Unraveling the dominant role of phonons in the ultrafast non-local dynamics of a photoexcited metal/insulator heterostructure

Exploiting the element specificity of soft x-ray spectroscopy, we analyze the microscopic origin of ultrafast non-local dynamics induced by localized optical excitation in metal-insulator heterostructures. The performed ultraviolet pump - soft x-ray probe experiment is sensitive to all constituents of the [Fe/MgO]$_n$ heterostructures, and probes electronic as well as lattice excitations. Additional ultrafast electron diffraction experiments independently analyze the lattice dynamics of the Fe constituent, and provide in combination with the soft x-ray analysis and ab initio theory calculations comprehensive insight into the microscopic processes leading to local and non-local relaxation within one or among two constituents, respectively. Besides electronic excitations in Fe which relax within 1 ps by electron-phonon coupling, we identify a change at the oxygen K edge absorption at MgO sites which occurs already within 0.5 ps and is mediated by lattice excitations in Fe.
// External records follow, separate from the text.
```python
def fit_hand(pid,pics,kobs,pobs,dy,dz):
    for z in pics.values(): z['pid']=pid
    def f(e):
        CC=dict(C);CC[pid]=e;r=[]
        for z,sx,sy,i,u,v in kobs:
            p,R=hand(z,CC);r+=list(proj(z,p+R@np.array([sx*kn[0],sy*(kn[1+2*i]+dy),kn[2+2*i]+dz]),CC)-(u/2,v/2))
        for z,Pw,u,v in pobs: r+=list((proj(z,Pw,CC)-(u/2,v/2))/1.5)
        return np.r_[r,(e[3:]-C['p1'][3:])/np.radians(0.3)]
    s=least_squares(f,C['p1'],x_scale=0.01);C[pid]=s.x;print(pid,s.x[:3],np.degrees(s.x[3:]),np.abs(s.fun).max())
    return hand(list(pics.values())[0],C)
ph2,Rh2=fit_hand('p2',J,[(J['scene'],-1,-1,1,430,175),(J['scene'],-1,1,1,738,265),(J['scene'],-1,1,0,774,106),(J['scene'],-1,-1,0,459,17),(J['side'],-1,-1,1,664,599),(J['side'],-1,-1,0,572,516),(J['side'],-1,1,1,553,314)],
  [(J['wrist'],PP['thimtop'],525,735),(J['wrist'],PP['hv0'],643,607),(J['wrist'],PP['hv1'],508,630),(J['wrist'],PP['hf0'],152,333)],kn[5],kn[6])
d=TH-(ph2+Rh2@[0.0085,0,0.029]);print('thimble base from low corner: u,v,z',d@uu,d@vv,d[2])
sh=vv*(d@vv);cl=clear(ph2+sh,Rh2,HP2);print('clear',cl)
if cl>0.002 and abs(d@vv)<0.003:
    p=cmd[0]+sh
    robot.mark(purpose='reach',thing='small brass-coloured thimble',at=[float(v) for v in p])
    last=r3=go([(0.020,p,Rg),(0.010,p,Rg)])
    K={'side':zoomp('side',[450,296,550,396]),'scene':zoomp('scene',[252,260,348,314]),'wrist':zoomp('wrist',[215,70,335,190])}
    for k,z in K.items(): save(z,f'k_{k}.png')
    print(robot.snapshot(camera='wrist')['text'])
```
This selective phonon transfer across the interface excites non-thermal, hot phonons in MgO. In addition a second, slower timescale is identified at the oxygen K pre-edge and the Fe L$_3$ edge. It represents heat transfer and thermalization of the heterostructure as a whole. Noteworthy, our experiments lack signatures of charge transfer across the interface and it is concluded that phononic processes dominate the competition of electronic and lattice excitations in these non-local dynamics.